Tag eins und Tag zwei meines Besuches in London gehen fließend ineinander über. Am Abend treffe ich mich zunächst mit „ze Germans“ im William-Blake-Pub. Es ist ein fröhliches Wiedersehen mit vielen alten Bekannten und italienischem Bier. Anschließend geht es zur Eröffnungsfeier zurück ins Barbican Centre.
Dort bleiben die Reden erfrischend kurz. Es sprechen zunächst Hauptorganisator Ed Saperia und Jon Davis, der Direktor der britischen Wikimedia. Nach ihnen betritt Wikipedia-Gründer Jimmy Wales die Bühne und stellt den ersten veröffentlichten Transparency Report der Wikimedia Foundation (WMF) vor. Demnach hat das „Recht auf Vergessenwerden“ bisher nur zu wenigen Aufforderungen geführt, Wikipedia-Inhalt zu löschen. Die im Mai erlassene Regleung ermöglicht es europäischen Bürgern zu verlangen, dass Links zu „mehr aktuellen oder relevanten Informationen“ aus den Suchergebnissen entfernt werden. Dabei bleiben die Web-Seiten, auf denen die unliebsamen Informationen stehen, online. Nur in den Suchmaschinen wie etwa Google, Yahoo und Bing dürfen sie nicht mehr auftauchen..
Dass es bisher kaum zu Löschungen von Wikipedia-Links gekommen ist, führt Wales auf den behutsamen Umgang der Wikipedianer mit Urheber- und Persönlichkeitsrechten zurück. Dennoch sei die Regelung falsch, so Wales, da sie dazu führen könnte, dass sich im Internet „große Erinnerungslücken“ breit machen. „Ich stand selbst für eine geraume Zeit im Licht der Öffentlichkeit“, sagt der 48-Jährige, „und einige Menschen sagen gute Dinge über mich, andere dagegen haben eine schlechte Meinung von mir. Aber all das ist Teil meiner Geschichte und ich würde niemals einen Prozess anstrengen, um die Wahrheit zu unterdrücken. Das ist zutiefst unmoralisch.“
Als nächste stellt sich Lila Tretikov, seit Juni als Nachfolgerin vo Sue Gardner Geschäftsführerin der WMF in San Francisco, erstmals dem Publikum der Wikimania vor. Auch sie steht dem „Recht auf Vergessenwerden“ bekanntlich kritisch gegenüber. Auf ihre eigene Biografie Bezug nehmend zog sie Parallelen zwischen Wikipedia und dem politischen Tauwetter in der Sowjetunion der 80-er Jahre. „Glasnost lehrte mich viel über die Freiheit der Information“, erklärte die 36-Jährige, die nach dem Zusammenbruch der Sowjetunion im Alter von 16 Jahren von Moskau nach New York City zog. Welche Marschrichtung sie in der Zukunft mit den Wikimedia-Projekten einschlagen will, verriet sie aber nicht. Allerdings hatte sie sich unmittelbar nach Arbeitsantritt in ihrer ersten Stellungnahme für mehr Vielfalt in der Wikipedia ausgesprochen. Es bleibt also spannend. Von den Rängen bekam sie am Ende ihrer Ausführungen wohlwollenden Applaus, auch wenn echte Begeisterung ausblieb.

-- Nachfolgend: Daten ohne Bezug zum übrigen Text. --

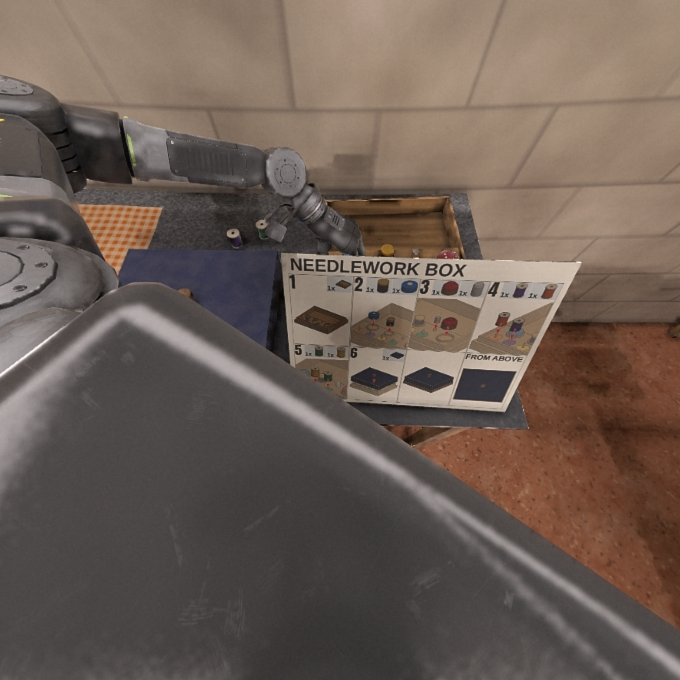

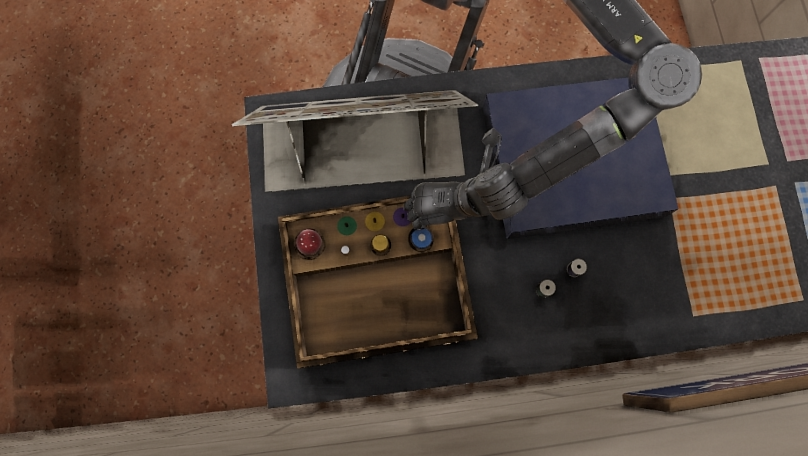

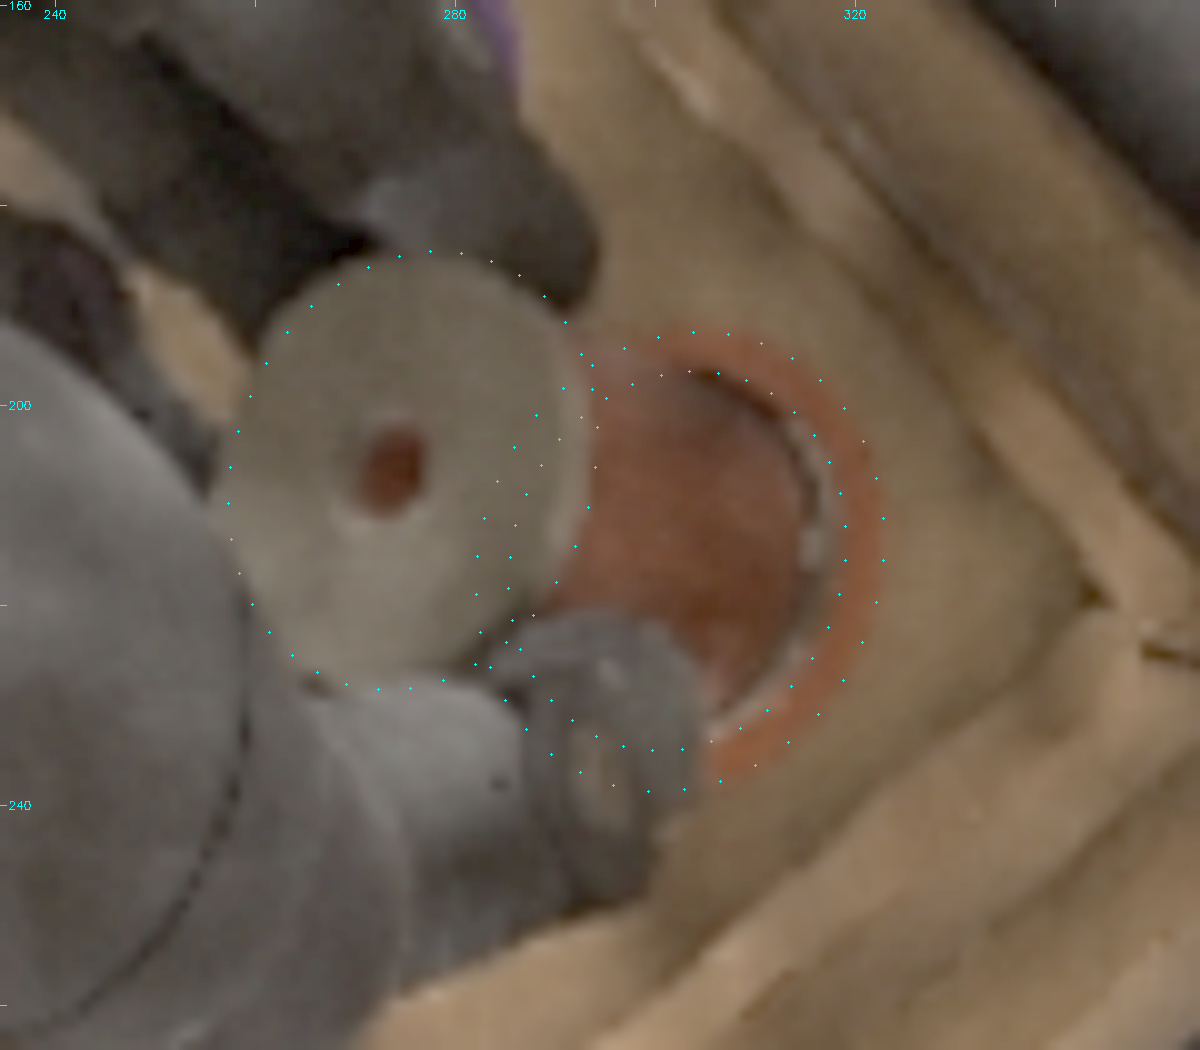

Salil Shetty, Generalsekretär von Amnesty International, weiß dagegen schon von Anfang an zu begeistern. Seine Ansprache ist eine gelungene Mischung aus Spaß und Ernst. So berichtet er dem Publikum von einem Abendessen mit einer Wikipedianerin. Als diese ihm sagte, sie sei GLAM, habe er sich von ihrem Selbstbewusstsein überrascht gezeigt, aber ihr schon zugestimmt. „Später fand ich dann heraus, dass GLAM eine Abkürzung ist.“ Danach erklärt Shetty, wie viel Gemeinsamkeiten Amnesty International und die Wikimedia Foundation als von Freiwilligen angetriebene Projekte haben. „Es sind zwei der großartigsten Bewegungen unserer Zeit“, so Shetty zum Abschluss einer Rede.